I'd call him an idiot, but all the other idiots would sue for libel.

Lee & Michael: instead of abuse, why not just explain how come temps at Mauna Loa and Honolulu Observatory have flat trends and Honolulu Airport alone fits the IPCC mantra, despite the same atmos CO2 in all 3 places.

>But do read the IPCC's AR4, which does claim that global mean temps (GMT) do correlate (with better than 95% certainty) with atmospheric CO2 as measured at Mauna Loa.

>As Mauna Loa's temperatures show NO correlation with Mauna Loa's CO2, we have here final total and complete refutation of the AGW gravy train.

These two things, that you think are connected: they are not so very closely connected.
As far as I know, CO2 is not the primary temperature forcing anywhere in the world. Including Mauna Loa. At Mauna Loa (like everywhere else in the world) the primary temperature forcings are the diurnal cycle, then the synoptic situation, then the annual seasonal cycle. It is absolutely possible for individual stations to have other changing factors that exceed the temperature impact of changing CO2. This is not news to the IPCC. There are good reasons for looking for the CO2 signal in temperature in the long term, global average.
So I return to my original question.

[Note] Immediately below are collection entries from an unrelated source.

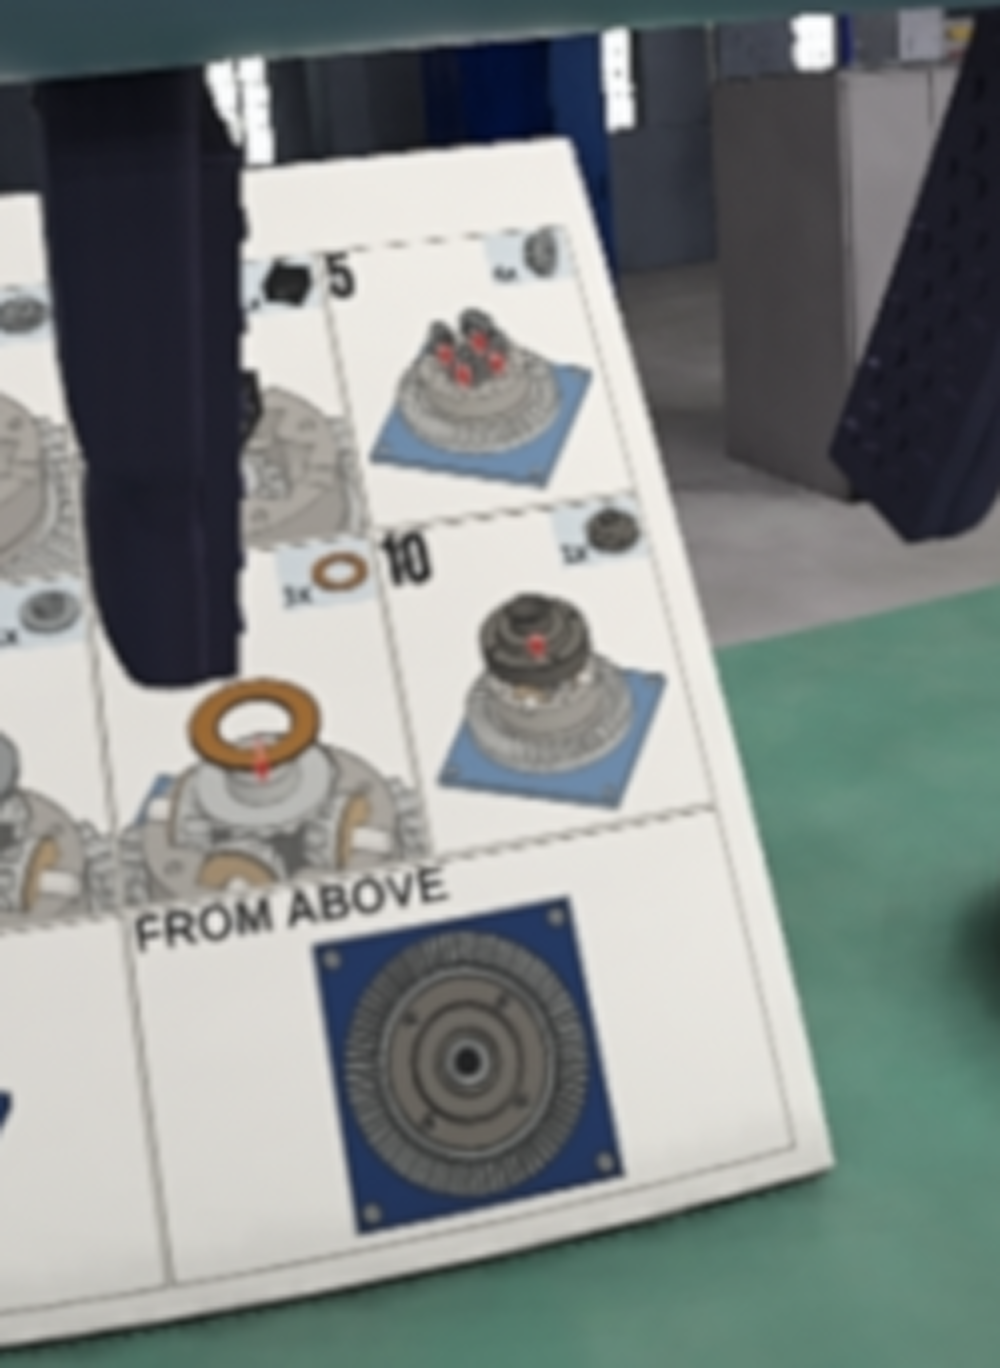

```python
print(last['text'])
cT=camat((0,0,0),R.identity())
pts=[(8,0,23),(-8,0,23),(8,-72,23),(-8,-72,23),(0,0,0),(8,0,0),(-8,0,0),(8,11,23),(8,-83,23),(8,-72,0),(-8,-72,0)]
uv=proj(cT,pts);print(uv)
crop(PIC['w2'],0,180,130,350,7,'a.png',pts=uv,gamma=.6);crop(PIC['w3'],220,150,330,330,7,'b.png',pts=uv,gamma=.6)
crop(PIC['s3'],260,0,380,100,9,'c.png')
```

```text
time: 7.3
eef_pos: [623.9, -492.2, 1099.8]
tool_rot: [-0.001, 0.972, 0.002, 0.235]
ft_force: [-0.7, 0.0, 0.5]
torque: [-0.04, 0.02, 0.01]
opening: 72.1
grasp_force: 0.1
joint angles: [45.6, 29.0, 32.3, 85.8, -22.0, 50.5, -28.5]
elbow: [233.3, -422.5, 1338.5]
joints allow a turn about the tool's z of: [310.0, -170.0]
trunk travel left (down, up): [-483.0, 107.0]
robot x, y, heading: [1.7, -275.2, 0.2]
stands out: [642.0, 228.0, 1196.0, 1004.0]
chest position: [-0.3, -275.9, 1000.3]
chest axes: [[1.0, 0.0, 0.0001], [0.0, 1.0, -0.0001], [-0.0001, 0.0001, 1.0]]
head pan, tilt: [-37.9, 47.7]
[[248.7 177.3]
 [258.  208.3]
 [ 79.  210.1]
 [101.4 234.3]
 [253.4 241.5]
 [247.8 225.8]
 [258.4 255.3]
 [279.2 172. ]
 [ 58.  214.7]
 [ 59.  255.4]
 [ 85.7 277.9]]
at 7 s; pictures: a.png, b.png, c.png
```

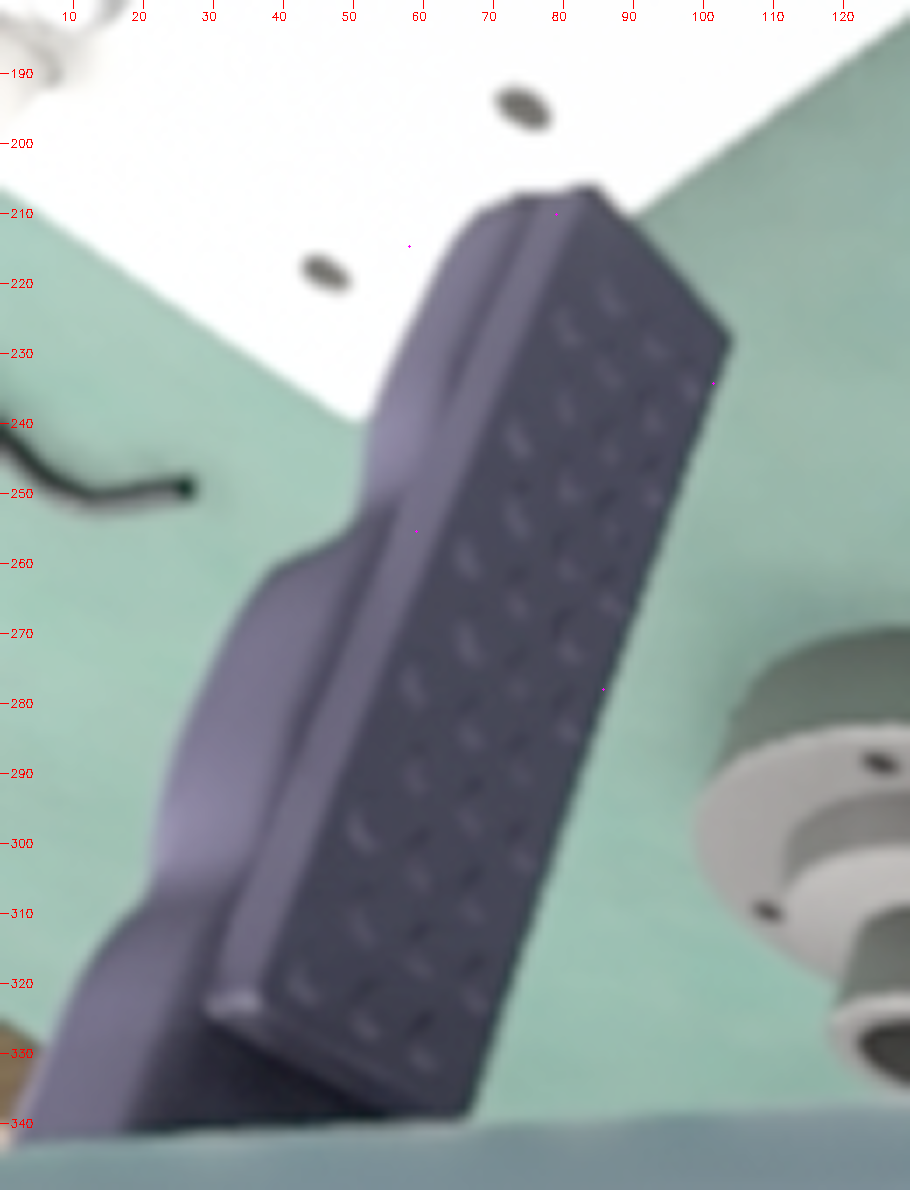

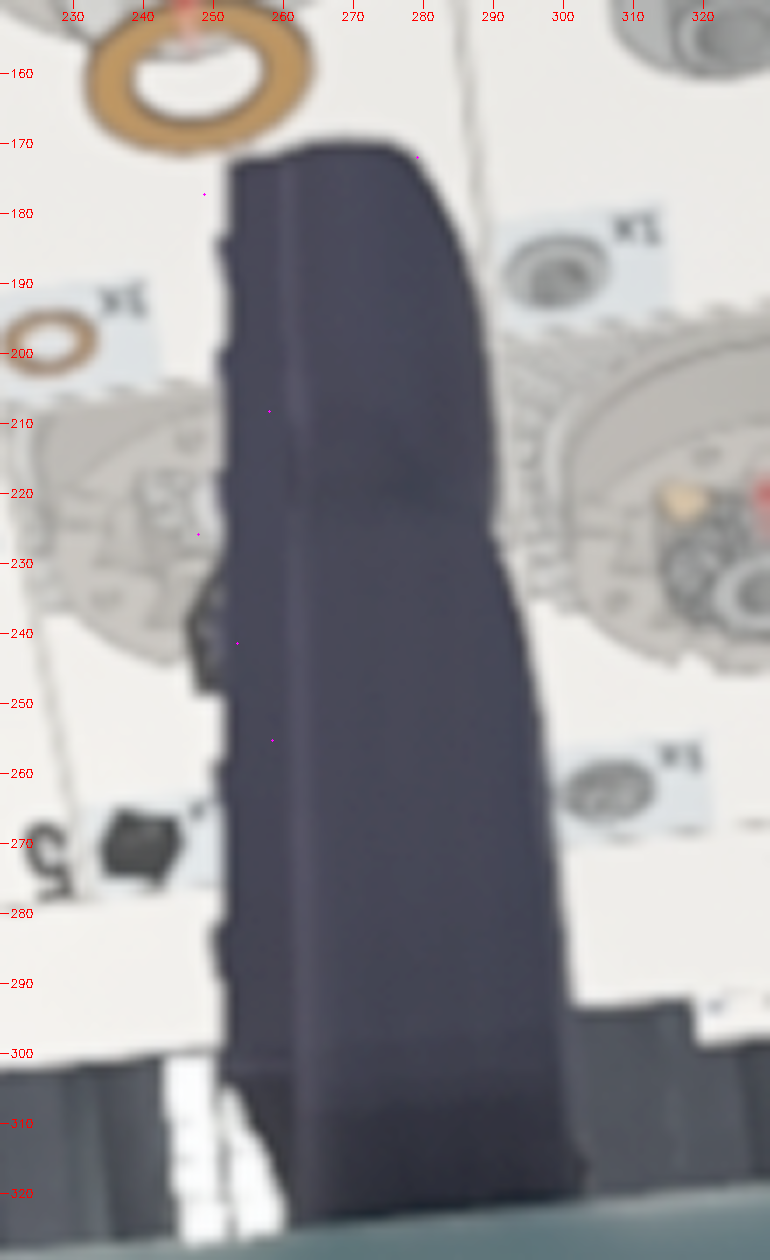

You are proposing that Mauna Loa is special in this regard because CO2 is measured there. I am not aware of any reason for this to be true. If you could explain why you think CO2 should be a more important driver of local temperature change at Mauna Loa than elsewhere I think that would go some way to resolving this confusion.

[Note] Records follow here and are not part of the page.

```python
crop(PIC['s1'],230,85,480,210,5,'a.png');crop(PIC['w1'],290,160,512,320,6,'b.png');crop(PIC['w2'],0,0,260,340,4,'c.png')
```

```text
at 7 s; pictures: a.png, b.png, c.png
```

Try height above sea level you dimwit.

And could you try turning down the stupid just a little - it's hurting my eyes.

Tim Curtin writes:

> Some guy: you are a perfect example of the great unwashed illiterate/innumerates who cannot marshall an argument. What "misrepresentation of AGW"? AGW means more CO2 = higher temps.

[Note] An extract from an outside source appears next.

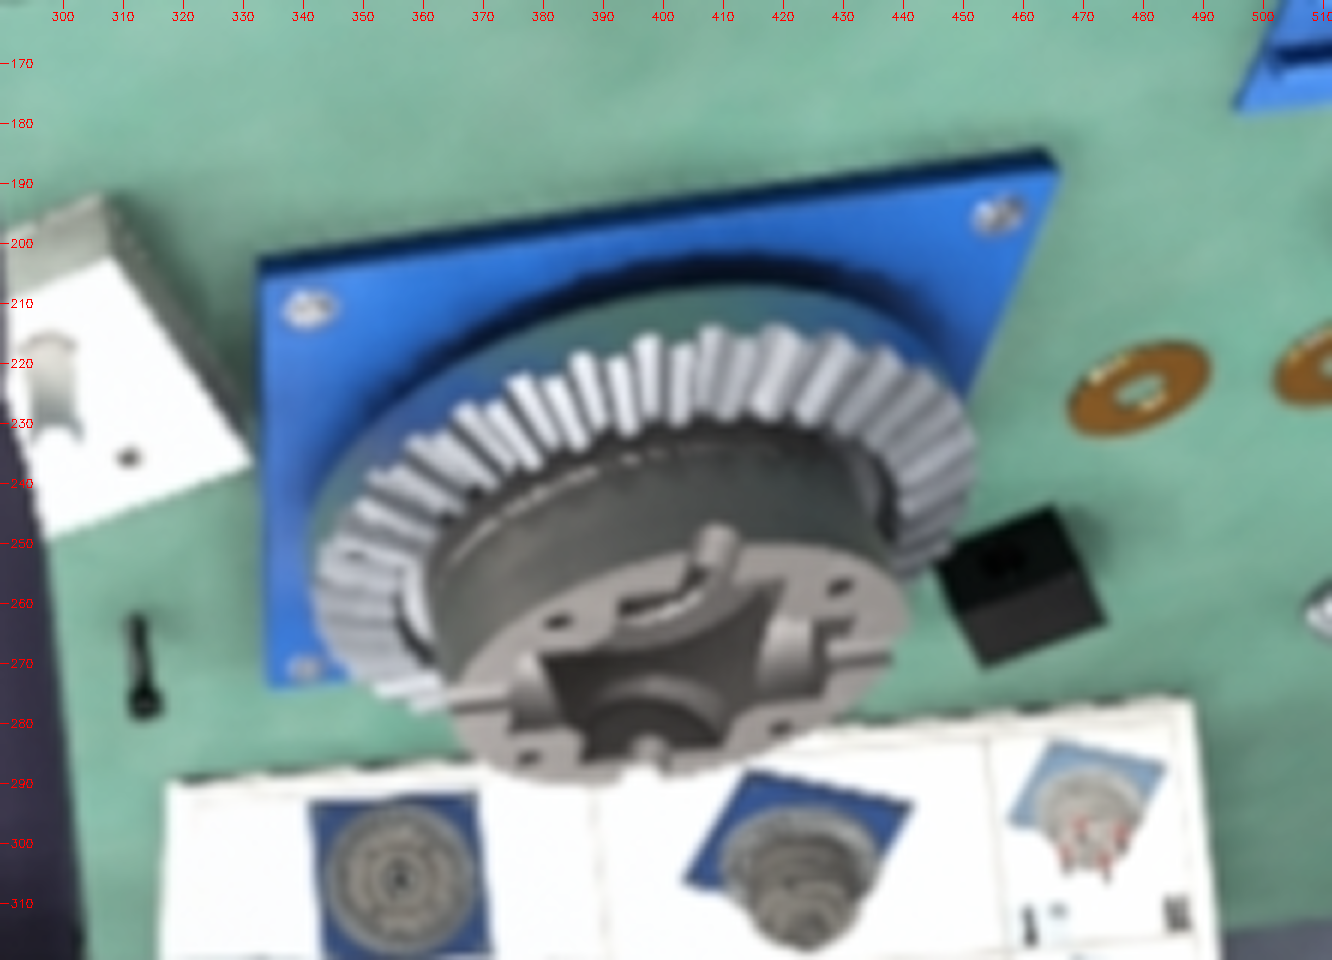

What a joke! Tim Curtin, why do you fail to restate your thesis in this pathetic rebuttle? Is it becaues you recognise the gross misrepresentation you have made?

Tim thesis is:
>Thus there should be a precise correlation between the CHANGES in temps everywhere and the CHANGES in CO2 at Mauns Loa.

By Some guy who c… (not verified) on 04 Aug 2009 #permalink

Tim Curtin writes @ 551:
>As Mauna Loa's temperatures show NO correlation with Mauna Loa's CO2, we have here final total and complete refutation of the AGW gravy trainâ¦But could you be kind enough to nominate me for a real Nobel â¦

Tim Curtin, take your meds, your erroneous assumption has been answered [here]( http://scienceblogs.com/deltoid/2009/03/tim_curtin_thread.php#comment-1…) and [here]( http://scienceblogs.com/deltoid/2009/03/tim_curtin_thread.php#comment-1…). Ignoring the erroneous nature of your assumptions doesnât help your argument.

Does Tim Curtin even take himself seriously?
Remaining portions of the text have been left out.